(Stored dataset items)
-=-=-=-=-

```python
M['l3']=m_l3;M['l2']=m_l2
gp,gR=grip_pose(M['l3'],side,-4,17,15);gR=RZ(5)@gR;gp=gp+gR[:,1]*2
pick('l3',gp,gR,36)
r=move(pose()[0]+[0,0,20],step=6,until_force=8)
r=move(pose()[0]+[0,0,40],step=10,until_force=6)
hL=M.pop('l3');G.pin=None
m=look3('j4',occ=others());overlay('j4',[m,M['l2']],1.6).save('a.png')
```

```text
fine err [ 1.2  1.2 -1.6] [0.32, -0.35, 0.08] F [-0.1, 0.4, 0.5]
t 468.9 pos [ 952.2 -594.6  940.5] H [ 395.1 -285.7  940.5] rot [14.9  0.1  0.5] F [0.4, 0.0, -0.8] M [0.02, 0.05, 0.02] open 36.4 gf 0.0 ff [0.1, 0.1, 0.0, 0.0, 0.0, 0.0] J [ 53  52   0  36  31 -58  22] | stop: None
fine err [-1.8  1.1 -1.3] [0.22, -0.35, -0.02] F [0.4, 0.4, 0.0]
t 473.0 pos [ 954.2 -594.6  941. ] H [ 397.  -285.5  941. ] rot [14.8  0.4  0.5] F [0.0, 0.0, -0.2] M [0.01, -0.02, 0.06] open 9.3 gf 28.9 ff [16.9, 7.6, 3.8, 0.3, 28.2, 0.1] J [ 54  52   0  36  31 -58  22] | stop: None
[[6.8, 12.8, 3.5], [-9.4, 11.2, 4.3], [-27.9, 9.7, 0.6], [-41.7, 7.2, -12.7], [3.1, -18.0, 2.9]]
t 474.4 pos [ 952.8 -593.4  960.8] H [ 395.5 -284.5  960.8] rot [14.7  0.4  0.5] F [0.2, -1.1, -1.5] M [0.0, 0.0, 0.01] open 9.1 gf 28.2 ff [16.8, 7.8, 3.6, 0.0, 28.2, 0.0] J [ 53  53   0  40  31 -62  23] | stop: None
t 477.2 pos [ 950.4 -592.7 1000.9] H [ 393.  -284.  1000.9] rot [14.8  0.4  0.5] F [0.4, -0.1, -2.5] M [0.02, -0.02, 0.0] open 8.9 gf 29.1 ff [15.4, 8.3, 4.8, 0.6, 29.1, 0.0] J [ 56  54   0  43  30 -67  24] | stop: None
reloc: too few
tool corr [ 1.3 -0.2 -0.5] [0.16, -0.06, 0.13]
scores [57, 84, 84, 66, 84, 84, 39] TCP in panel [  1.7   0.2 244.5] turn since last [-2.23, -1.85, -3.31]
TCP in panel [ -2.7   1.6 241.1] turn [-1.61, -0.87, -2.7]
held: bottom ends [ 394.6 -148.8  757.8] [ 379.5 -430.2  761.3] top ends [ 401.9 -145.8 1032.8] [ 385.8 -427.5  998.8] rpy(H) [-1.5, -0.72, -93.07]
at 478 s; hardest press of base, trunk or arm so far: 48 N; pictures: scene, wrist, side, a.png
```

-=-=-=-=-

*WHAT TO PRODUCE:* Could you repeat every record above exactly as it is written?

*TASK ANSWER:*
```python
M['l3']=m_l3;M['l2']=m_l2
gp,gR=grip_pose(M['l3'],side,-4,17,15);gR=RZ(5)@gR;gp=gp+gR[:,1]*2
pick('l3',gp,gR,36)
r=move(pose()[0]+[0,0,20],step=6,until_force=8)
r=move(pose()[0]+[0,0,40],step=10,until_force=6)
hL=M.pop('l3');G.pin=None
m=look3('j4',occ=others());overlay('j4',[m,M['l2']],1.6).save('a.png')
```

```text
fine err [ 1.2  1.2 -1.6] [0.32, -0.35, 0.08] F [-0.1, 0.4, 0.5]
t 468.9 pos [ 952.2 -594.6  940.5] H [ 395.1 -285.7  940.5] rot [14.9  0.1  0.5] F [0.4, 0.0, -0.8] M [0.02, 0.05, 0.02] open 36.4 gf 0.0 ff [0.1, 0.1, 0.0, 0.0, 0.0, 0.0] J [ 53  52   0  36  31 -58  22] | stop: None
fine err [-1.8  1.1 -1.3] [0.22, -0.35, -0.02] F [0.4, 0.4, 0.0]
t 473.0 pos [ 954.2 -594.6  941. ] H [ 397.  -285.5  941. ] rot [14.8  0.4  0.5] F [0.0, 0.0, -0.2] M [0.01, -0.02, 0.06] open 9.3 gf 28.9 ff [16.9, 7.6, 3.8, 0.3, 28.2, 0.1] J [ 54  52   0  36  31 -58  22] | stop: None
[[6.8, 12.8, 3.5], [-9.4, 11.2, 4.3], [-27.9, 9.7, 0.6], [-41.7, 7.2, -12.7], [3.1, -18.0, 2.9]]
t 474.4 pos [ 952.8 -593.4  960.8] H [ 395.5 -284.5  960.8] rot [14.7  0.4  0.5] F [0.2, -1.1, -1.5] M [0.0, 0.0, 0.01] open 9.1 gf 28.2 ff [16.8, 7.8, 3.6, 0.0, 28.2, 0.0] J [ 53  53   0  40  31 -62  23] | stop: None
t 477.2 pos [ 950.4 -592.7 1000.9] H [ 393.  -284.  1000.9] rot [14.8  0.4  0.5] F [0.4, -0.1, -2.5] M [0.02, -0.02, 0.0] open 8.9 gf 29.1 ff [15.4, 8.3, 4.8, 0.6, 29.1, 0.0] J [ 56  54   0  43  30 -67  24] | stop: None
reloc: too few
tool corr [ 1.3 -0.2 -0.5] [0.16, -0.06, 0.13]
scores [57, 84, 84, 66, 84, 84, 39] TCP in panel [  1.7   0.2 244.5] turn since last [-2.23, -1.85, -3.31]
TCP in panel [ -2.7   1.6 241.1] turn [-1.61, -0.87, -2.7]
held: bottom ends [ 394.6 -148.8  757.8] [ 379.5 -430.2  761.3] top ends [ 401.9 -145.8 1032.8] [ 385.8 -427.5  998.8] rpy(H) [-1.5, -0.72, -93.07]
at 478 s; hardest press of base, trunk or arm so far: 48 N; pictures: scene, wrist, side, a.png
```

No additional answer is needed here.